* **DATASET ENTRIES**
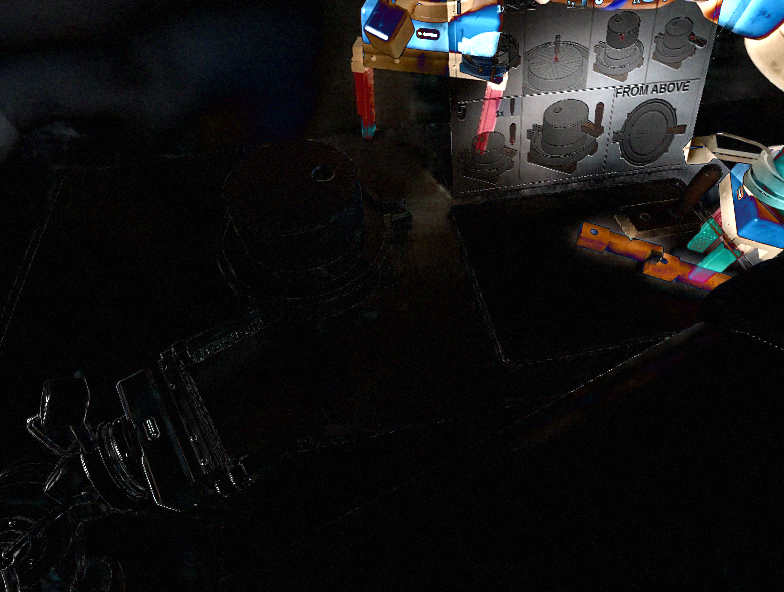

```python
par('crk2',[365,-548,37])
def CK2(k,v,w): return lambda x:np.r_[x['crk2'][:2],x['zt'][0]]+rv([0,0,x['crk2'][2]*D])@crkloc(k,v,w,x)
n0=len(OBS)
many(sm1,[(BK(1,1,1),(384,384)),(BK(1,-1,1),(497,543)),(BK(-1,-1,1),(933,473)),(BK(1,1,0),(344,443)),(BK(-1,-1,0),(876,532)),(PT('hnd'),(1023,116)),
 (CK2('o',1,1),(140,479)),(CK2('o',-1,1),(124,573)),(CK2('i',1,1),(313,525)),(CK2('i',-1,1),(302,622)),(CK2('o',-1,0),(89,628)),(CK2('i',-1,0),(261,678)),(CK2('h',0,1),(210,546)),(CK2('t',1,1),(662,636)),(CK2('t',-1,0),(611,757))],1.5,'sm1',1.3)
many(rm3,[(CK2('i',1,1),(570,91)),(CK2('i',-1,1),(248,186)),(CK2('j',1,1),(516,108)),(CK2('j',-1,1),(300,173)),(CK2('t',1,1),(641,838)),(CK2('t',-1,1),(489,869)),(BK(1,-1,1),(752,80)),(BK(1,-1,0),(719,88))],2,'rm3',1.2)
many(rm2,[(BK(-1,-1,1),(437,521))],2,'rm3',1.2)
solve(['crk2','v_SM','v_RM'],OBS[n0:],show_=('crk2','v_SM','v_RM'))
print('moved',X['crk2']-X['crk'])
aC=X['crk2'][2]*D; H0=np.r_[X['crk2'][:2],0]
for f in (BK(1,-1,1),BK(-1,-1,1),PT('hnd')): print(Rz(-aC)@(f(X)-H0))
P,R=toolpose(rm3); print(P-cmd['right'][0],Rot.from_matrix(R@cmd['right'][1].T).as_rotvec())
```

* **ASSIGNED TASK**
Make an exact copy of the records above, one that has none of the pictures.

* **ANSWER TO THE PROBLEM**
```python
par('crk2',[365,-548,37])
def CK2(k,v,w): return lambda x:np.r_[x['crk2'][:2],x['zt'][0]]+rv([0,0,x['crk2'][2]*D])@crkloc(k,v,w,x)
n0=len(OBS)
many(sm1,[(BK(1,1,1),(384,384)),(BK(1,-1,1),(497,543)),(BK(-1,-1,1),(933,473)),(BK(1,1,0),(344,443)),(BK(-1,-1,0),(876,532)),(PT('hnd'),(1023,116)),
 (CK2('o',1,1),(140,479)),(CK2('o',-1,1),(124,573)),(CK2('i',1,1),(313,525)),(CK2('i',-1,1),(302,622)),(CK2('o',-1,0),(89,628)),(CK2('i',-1,0),(261,678)),(CK2('h',0,1),(210,546)),(CK2('t',1,1),(662,636)),(CK2('t',-1,0),(611,757))],1.5,'sm1',1.3)
many(rm3,[(CK2('i',1,1),(570,91)),(CK2('i',-1,1),(248,186)),(CK2('j',1,1),(516,108)),(CK2('j',-1,1),(300,173)),(CK2('t',1,1),(641,838)),(CK2('t',-1,1),(489,869)),(BK(1,-1,1),(752,80)),(BK(1,-1,0),(719,88))],2,'rm3',1.2)
many(rm2,[(BK(-1,-1,1),(437,521))],2,'rm3',1.2)
solve(['crk2','v_SM','v_RM'],OBS[n0:],show_=('crk2','v_SM','v_RM'))
print('moved',X['crk2']-X['crk'])
aC=X['crk2'][2]*D; H0=np.r_[X['crk2'][:2],0]
for f in (BK(1,-1,1),BK(-1,-1,1),PT('hnd')): print(Rz(-aC)@(f(X)-H0))
P,R=toolpose(rm3); print(P-cmd['right'][0],Rot.from_matrix(R@cmd['right'][1].T).as_rotvec())
```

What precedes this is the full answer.